38. the Truth

828 102 0
                                    

38. Kebenarannya

"Apa kau sudah siap mendengar kebenarannya, Caroline?"

Caroline tidak menjawab atau membalasnya dengan reaksi apapun. Ia hanya menatap datar ke arah Nick yang kini tengah duduk di hadapannya.

Kini Caroline sudah berpindah ruangan karena Nick mengajaknya untuk pindah ke tempat yang lebih nyaman. Lelaki itu membawanya ke sebuah ... kamar? Ah, entahlah, memikirkan hal ini membuat Caroline jadi berpikiran aneh-aneh.

Mereka berdua sekarang duduk berhadapan dengan meja bundar yang menjadi penghalangnya. Di samping mereka, ada sebuah tungku api unggun yang menyala--membuat suasana menjadi lebih hangat. Nampaknya Nick benar-benar serius dengan ucapannya. Ia bilang, dirinya akan menceritakan semua kejadiannya.

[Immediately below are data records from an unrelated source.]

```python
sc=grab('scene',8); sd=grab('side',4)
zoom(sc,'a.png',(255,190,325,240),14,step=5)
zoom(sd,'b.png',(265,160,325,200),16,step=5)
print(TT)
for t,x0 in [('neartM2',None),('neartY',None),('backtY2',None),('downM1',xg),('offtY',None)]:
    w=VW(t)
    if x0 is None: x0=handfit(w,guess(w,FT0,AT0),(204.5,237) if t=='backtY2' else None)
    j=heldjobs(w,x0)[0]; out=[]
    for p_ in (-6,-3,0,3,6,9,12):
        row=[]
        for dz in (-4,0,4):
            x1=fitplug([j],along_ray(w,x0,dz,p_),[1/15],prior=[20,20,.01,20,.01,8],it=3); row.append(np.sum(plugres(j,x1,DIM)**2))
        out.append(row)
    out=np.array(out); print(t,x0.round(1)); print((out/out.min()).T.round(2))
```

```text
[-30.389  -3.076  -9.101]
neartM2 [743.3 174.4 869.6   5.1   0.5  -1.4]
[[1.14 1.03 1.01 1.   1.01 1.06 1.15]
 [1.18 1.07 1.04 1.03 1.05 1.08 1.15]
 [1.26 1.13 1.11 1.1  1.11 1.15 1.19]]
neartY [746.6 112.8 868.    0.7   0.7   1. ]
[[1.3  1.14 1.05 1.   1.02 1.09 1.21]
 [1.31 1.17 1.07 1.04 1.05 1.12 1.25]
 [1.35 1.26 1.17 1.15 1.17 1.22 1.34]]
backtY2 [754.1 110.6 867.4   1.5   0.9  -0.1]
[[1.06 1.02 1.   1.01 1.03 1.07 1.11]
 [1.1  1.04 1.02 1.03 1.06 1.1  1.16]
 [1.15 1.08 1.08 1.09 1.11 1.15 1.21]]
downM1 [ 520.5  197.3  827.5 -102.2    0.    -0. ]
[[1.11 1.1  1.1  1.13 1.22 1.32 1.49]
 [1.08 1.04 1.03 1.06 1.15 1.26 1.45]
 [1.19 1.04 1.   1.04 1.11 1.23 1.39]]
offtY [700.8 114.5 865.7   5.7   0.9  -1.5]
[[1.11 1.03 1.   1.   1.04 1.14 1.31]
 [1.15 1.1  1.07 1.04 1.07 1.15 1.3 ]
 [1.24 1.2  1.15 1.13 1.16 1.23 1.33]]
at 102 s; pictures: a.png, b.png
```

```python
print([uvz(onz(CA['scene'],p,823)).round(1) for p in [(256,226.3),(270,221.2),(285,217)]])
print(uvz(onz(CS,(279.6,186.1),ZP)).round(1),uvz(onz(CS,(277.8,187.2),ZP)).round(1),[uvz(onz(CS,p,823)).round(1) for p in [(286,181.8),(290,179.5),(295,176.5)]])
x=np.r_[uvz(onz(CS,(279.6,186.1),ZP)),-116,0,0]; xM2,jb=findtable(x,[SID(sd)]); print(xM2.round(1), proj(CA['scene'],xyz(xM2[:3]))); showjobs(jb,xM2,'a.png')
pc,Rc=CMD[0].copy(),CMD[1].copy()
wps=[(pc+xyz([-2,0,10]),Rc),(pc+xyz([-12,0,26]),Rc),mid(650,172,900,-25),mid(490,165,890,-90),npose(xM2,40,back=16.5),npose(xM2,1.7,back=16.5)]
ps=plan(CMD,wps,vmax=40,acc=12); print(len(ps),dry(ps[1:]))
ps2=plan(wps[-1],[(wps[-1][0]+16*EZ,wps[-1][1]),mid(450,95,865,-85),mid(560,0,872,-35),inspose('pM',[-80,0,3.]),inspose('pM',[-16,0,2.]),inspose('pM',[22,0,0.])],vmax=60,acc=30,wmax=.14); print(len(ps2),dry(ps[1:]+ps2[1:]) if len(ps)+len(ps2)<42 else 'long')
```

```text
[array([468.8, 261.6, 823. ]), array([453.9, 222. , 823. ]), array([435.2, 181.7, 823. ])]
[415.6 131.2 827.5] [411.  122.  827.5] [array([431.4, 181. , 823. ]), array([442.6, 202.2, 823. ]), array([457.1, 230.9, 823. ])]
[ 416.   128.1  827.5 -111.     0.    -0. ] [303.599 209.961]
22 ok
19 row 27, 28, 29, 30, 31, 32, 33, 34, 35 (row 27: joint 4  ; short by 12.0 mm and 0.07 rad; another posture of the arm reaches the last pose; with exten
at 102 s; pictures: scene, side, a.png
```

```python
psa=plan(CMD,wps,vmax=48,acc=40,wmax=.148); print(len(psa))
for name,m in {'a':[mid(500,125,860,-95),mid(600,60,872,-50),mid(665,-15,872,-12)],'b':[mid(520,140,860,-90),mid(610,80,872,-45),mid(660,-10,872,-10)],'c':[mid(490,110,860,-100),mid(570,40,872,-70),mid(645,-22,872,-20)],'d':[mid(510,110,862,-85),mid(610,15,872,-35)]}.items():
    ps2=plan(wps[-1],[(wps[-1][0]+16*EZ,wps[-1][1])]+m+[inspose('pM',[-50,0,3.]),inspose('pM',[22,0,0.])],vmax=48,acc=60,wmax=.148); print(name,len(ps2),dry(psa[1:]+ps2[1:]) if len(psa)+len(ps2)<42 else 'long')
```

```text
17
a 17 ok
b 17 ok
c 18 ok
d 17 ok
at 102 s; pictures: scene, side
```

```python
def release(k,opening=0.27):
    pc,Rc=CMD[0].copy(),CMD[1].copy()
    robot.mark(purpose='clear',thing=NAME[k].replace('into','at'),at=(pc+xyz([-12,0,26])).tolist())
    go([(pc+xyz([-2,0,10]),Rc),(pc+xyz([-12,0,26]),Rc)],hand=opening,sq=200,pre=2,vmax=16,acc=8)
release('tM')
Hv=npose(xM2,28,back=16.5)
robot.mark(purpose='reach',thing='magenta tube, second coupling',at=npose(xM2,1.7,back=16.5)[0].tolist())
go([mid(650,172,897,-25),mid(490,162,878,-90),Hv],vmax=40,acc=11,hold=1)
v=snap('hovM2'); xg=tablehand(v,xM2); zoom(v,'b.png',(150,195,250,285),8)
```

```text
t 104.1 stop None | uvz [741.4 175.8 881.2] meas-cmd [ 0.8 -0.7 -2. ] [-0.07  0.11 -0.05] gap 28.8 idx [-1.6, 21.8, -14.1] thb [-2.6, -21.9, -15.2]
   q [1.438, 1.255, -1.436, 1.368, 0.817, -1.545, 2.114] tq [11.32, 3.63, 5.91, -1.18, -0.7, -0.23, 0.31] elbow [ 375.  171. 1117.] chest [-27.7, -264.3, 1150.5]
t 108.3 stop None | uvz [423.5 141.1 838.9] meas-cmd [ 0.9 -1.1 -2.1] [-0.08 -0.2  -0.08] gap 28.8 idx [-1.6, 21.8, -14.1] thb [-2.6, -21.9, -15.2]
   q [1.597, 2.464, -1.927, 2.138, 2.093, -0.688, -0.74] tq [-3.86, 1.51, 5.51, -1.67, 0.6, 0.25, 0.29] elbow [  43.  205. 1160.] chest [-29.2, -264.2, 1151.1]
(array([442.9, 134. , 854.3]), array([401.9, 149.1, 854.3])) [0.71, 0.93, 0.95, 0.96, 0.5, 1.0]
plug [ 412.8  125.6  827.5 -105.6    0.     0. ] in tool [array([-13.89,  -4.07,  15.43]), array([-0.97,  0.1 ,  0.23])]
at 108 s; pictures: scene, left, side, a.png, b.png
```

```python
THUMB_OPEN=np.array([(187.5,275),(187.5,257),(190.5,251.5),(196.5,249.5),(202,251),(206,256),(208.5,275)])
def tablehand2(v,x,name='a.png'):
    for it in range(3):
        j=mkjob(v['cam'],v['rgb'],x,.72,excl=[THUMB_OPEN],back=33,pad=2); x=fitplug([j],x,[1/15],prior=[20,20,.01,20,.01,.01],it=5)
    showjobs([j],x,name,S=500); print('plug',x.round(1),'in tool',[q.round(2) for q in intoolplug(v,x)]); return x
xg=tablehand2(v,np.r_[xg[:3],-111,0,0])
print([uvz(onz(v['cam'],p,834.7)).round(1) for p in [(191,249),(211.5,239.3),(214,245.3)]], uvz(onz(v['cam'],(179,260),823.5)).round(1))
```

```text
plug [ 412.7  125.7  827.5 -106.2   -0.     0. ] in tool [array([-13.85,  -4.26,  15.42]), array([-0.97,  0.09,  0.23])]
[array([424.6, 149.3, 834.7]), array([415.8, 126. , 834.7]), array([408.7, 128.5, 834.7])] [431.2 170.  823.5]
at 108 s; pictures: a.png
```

Sebelum Nick kembali bersuara, Caroline lebih dulu menyela. "Di mana Sebastian?" tanyanya.

Tatapan Nick berubah menjadi dingin. "Kenapa? Apa urusannya denganmu?" balasnya, mencoba untuk tetap tenang.

Caroline berdecak. "Waktu itu kau memukulnya, kan? Jadi sudah jelas jika sekarang aku menanyakan keberadaannya."

Bibir Nick kian menipis. Kedua tangannya nampak mengepal di atas meja. "Dia hampir saja melukaimu. Kau lupa?"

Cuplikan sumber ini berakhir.